本発明における水性媒体とは、水及び水と有機溶剤(s)との混合物を意味する。有機溶剤(s)としては、ケトン系溶剤(例えばアセトン及びメチルエチルケトン)、エステル系溶剤[例えば酢酸エチル及びニ塩基酸エステル(DBE)]、エーテル系溶剤(例えばテトラヒドロフラン)、アミド系溶剤(例えばN,N−ジメチルホルムアミド及びN−メチルピロリドン)及び芳香族炭化水素系溶剤(例えばトルエン)等が挙げられる。
顔料粒子(a1)は更に精製処理又は分級処理を行うことができる。精製処理は、限外濾過膜、逆浸透膜及び電気透析膜等の分離膜を用いて所定の濃度になるまで行うことが好ましい。分級処理は、遠心分離や濾過等の方法により行うことができる。遠心分離により分級処理を行なう方法としては、横型デカンター、ローター式高速遠心分離機、縦型遠心分離機及び分離板式分離機等を使用して分級処理する方法が挙げられる。濾過により分級処理を行なう方法としては、デプスフィルター、プリーツフィルター、メンブレンフィルター等を使用したり、更にそれらの多段使用等により効果的に分級処理したりする方法が挙げられる。
顔料粒子(a1)の体積平均粒子径は、顔料の着色力の観点から、好ましくは30〜180nm、更に好ましくは60nm〜150nmである。
本発明における体積平均粒子径は、23℃、55%RHの環境下において、(株)堀場製作所製粒子径測定装置LB−550で動的光散乱法により測定される。
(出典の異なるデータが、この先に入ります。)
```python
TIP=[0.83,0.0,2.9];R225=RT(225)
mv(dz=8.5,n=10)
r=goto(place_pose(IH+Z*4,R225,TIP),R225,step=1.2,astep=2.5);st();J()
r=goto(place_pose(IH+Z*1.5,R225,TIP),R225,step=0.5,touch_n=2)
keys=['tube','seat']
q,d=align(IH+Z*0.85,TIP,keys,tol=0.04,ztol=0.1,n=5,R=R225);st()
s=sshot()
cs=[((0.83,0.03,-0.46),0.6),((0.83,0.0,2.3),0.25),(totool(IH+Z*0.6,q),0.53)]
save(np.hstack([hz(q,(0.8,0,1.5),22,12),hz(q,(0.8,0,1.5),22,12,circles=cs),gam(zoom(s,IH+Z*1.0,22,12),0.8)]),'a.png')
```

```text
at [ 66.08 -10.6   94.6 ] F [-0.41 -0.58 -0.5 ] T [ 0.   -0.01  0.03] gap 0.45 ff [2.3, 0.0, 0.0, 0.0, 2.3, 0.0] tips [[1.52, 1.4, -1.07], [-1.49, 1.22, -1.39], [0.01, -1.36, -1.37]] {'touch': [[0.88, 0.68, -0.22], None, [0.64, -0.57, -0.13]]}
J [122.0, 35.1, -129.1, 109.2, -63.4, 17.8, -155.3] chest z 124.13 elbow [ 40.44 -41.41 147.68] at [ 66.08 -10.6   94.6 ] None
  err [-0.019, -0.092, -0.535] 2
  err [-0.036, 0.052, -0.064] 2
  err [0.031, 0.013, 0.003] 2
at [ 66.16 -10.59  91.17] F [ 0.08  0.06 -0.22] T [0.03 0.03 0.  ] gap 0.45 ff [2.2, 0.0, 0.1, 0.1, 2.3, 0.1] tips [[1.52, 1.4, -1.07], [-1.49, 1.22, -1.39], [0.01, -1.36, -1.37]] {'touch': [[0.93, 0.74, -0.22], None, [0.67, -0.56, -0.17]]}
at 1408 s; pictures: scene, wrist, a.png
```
顔料粒子(a1)の体積平均粒子径は、表面に結合される親水基の種類、分散剤の種類、顔料の種類、分散処理方法及び分散処理時間等により制御できる。
<ポリウレタン樹脂粒子(b)>
本発明におけるポリウレタン樹脂粒子(b)としてはポリウレタン樹脂(U)を水性媒体に分散させて得られる樹脂粒子等が挙げられる。
ポリウレタン樹脂(U)は、例えばポリオール(e)、有機ポリイソシアネート(f)、親水性基と2個の活性水素原子を有する化合物(g)及び鎖伸長剤(h)を反応させて得られる。ポリウレタン樹脂(U)は1種を単独で用いても2種以上を併用してもよい。
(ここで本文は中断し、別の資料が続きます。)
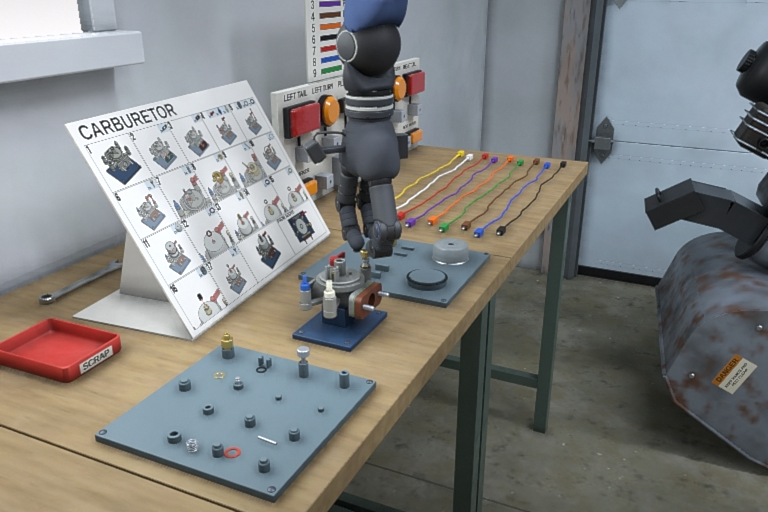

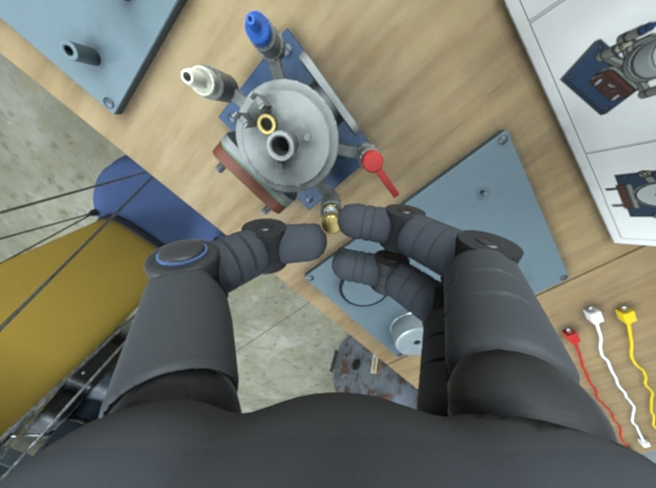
ポリオール(e)としては数平均分子量(以下、Mnと略記)が300以上のポリオール(e1)及びMn又は化学式量が300未満の低分子ポリオール(e2)が挙げられる。ポリオール(e)は1種を単独で用いても2種以上を併用してもよい。
本発明におけるMnは、ゲルパーミエーションクロマトグラフィーにより、例えば以下の条件で測定することができる。
装置:「Waters Alliance 2695」[Waters社製]
カラム:「Guardcolumn Super H−L」(1本)、「TSKgel SuperH2000、TSKgel SuperH3000、TSKgel SuperH4000(いずれも東ソー株式会社製)を各1本連結したもの」
試料溶液:0.25重量%のテトラヒドロフラン溶液
溶液注入量:10μl
流量:0.6ml/分
測定温度:40℃
検出装置:屈折率検出器
基準物質:標準ポリエチレングリコール
Mnが300以上のポリオール(e1)としては、ポリエーテルポリオール(e11)及びポリエステルポリオール(e12)等が挙げられる。
ポリエーテルポリオール(e11)としては、脂肪族ポリエーテルポリオール及び芳香族環含有ポリエーテルポリオール等が挙げられる。
脂肪族ポリエーテルポリオールとしては、ポリオキシアルキレンポリオール[ポリエチレングリコール、ポリプロピレングリコール、ポリ(オキシエチレン/オキシプロピレン)ポリオール及びポリオキシテトラメチレングリコール]等が挙げられる。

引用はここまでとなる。